Random Primality Test
Let’s say we’re given a number $N$ and we want to determine if it’s a prime or not. The most basic approach would be to go through all the numbers between $2$ and $\sqrt{N}$ and check if $N$ is divisible by them. If we find a composite of $N$, then we can terminate the program. A more logical approach would be to delete some numbers from the process of checking, kind of like the Sieve Algorithm. For example, we could check only odd numbers if $2$ is ruled out. Of course, the ideal step size would be to check only the prime numbers, but for that we would need to have a list of all prime numbers up to $\sqrt{N}$, which would take a lot of memory. Using the Sieve Algorithm to find all the prime numbers up to $\sqrt{N}$ and then using those prime numbers to check if $N$ is prime is a solution, but it is much more demanding than much more simpler approaches, like just checking the odd numbers. This is where random primality test comes in. We pick a number $a$ between $2$ and $\sqrt{N}$. We check if it divides $N$, or if $a|N$. If yes, then we’re certain that $N$ is a composite, not a prime. If not, we’re not sure and we check more numbers. When the number of trials goes up more and more, we become more and more confident that a number is prime. Notice that if $N$ is prime, this method always correctly guesses that it is indeed prime; but if $N$ is a composite, there is a small chance of error $e$ that we mistakenly think it is a prime. This chance depends on the number of trials; therefore, the more numbers we try, the more confident we’ll be. But this is still slower than what we want.
Fermat’s Primality Test
Fermat’s little theorem can be basically written as \(p\ |\ a^p - a\) where $p$ is a prime number and $a$ is another integer. It can also be written as \(a^p \equiv a\ mod\ p\) or \(a^{p-1} \equiv 1\ mod\ p\)

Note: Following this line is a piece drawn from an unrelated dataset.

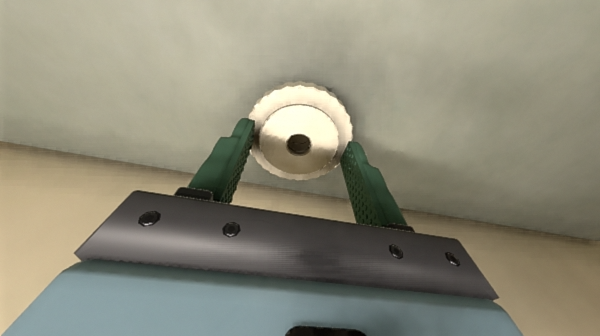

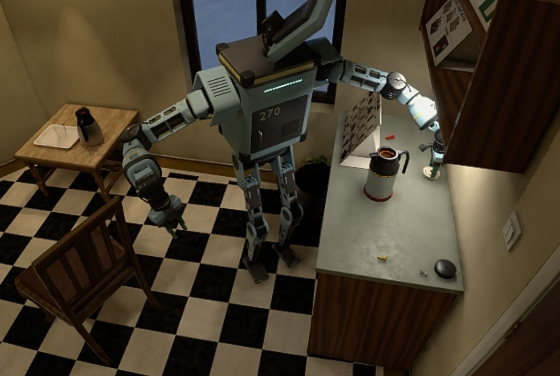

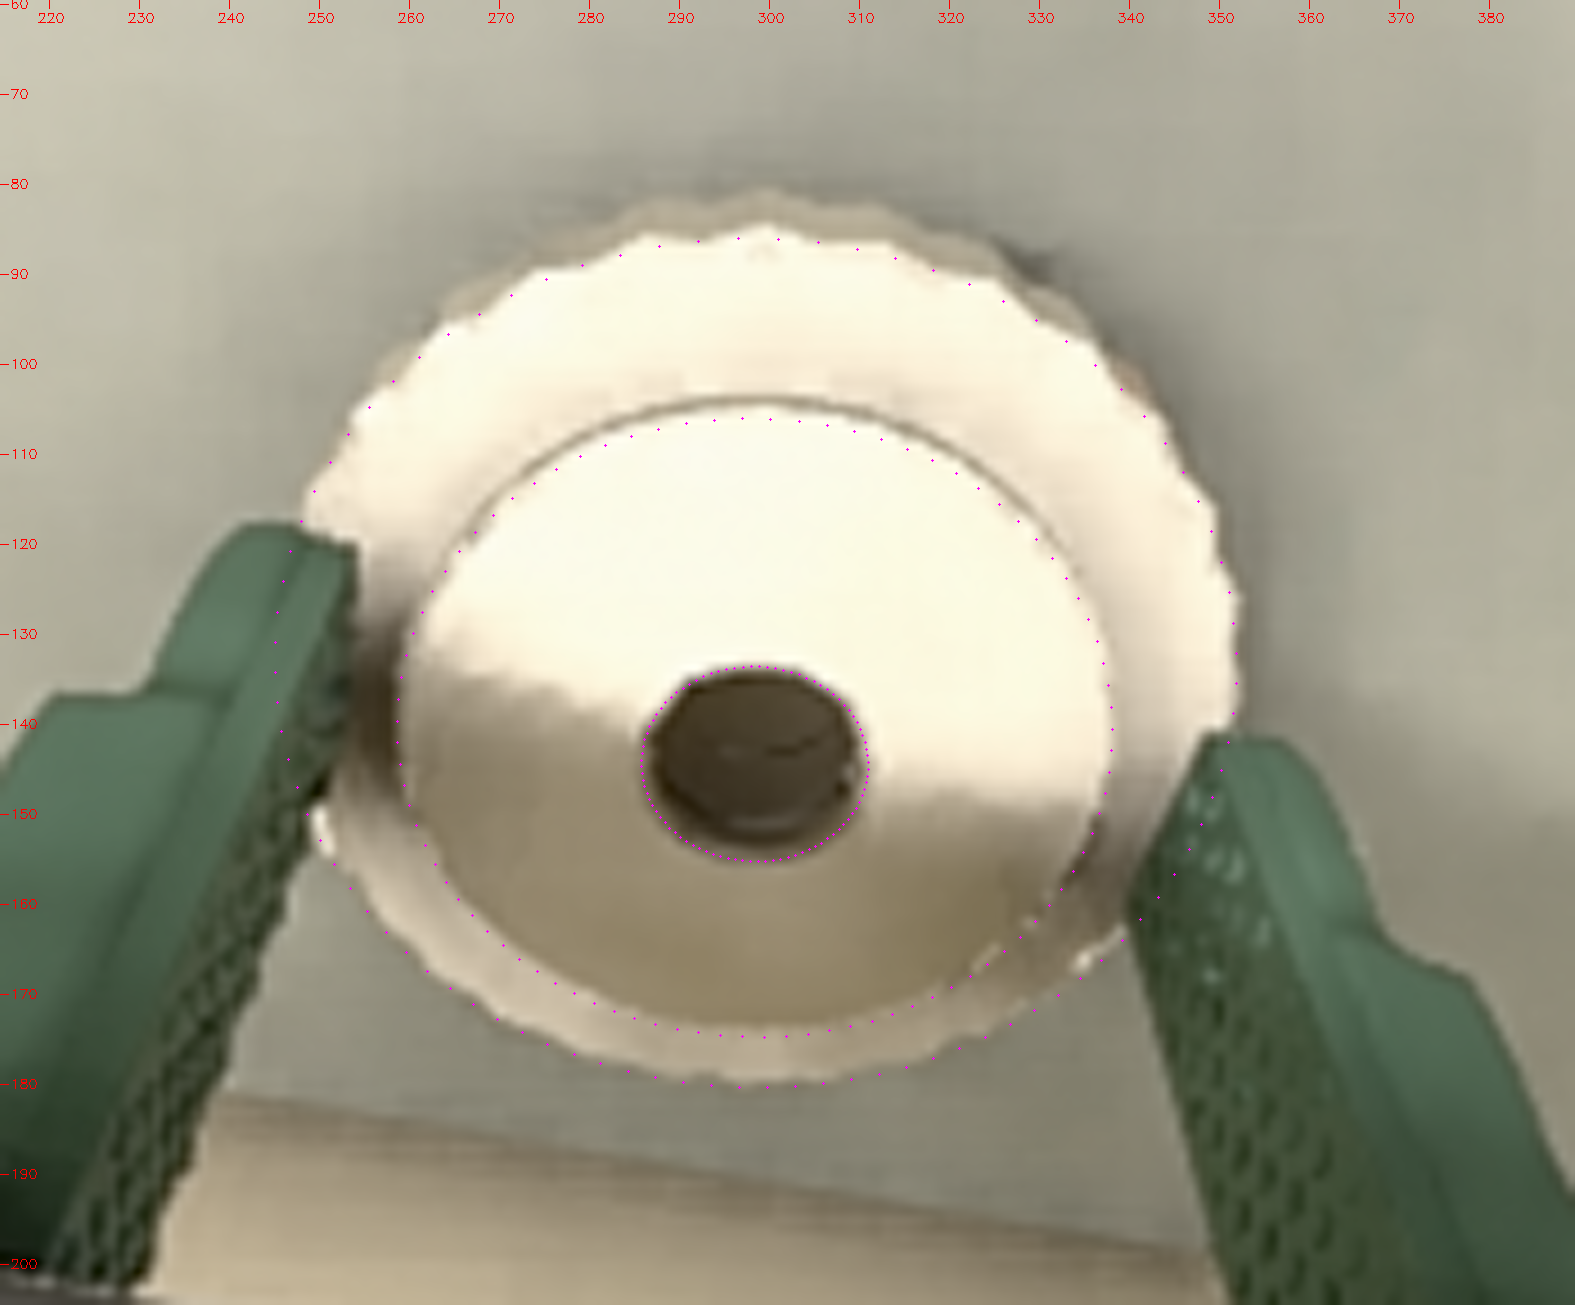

Using Fermat’s little theorem, we can now understand Fermat’s primality test. It can be stated as follows: We’re given a number $N$ and we want to check if it is a prime. We pick a random number $a$ between $2$ and $\sqrt{N}$. We first check this condition: \(GCD (a, N) = 1\) If not, we’re certain that $N$ is a composite and our job is done. If yes, then we check this condition: \(a^{N-1}\ mod\ N = 1\) If not, then we’re certain that $N$ is a composite, because if $N$ were indeed prime, the output should have been $1$. But what if the condition above holds? Can we then say that $N$ is definitely a prime? In other words, we know that for a prime number $p$ we must have $a^{p-1}\ mod\ p = 1$, but if this equation holds, can we be sure that $p$ is a prime?! Well, the answer is no. There are some numbers called pseudo-primes, for example $511$. These are composite numbers, but there are certain $a$’s that we can choose that will output $1$ in the algorithm above. These $a$’s are called fools. Our strategy now can be to pick some other $a$’s in hope that we don’t pick fools every time. It has been proven that the number of fools divides the total size of the group we select from. This means at most half of the choices could be fools. So since $a$ is chosen randomly, the chance of finding a composite witness is at least $50 \%$. So by doing more and more trials, we can be almost sure that this method works.
To read more about primality tests, take a look at AKS primality testor Miller-Rabin primality test You can also take a look at Introduction to Cryptography, Ciphers, Modern Cryptography, Modular arithmetic.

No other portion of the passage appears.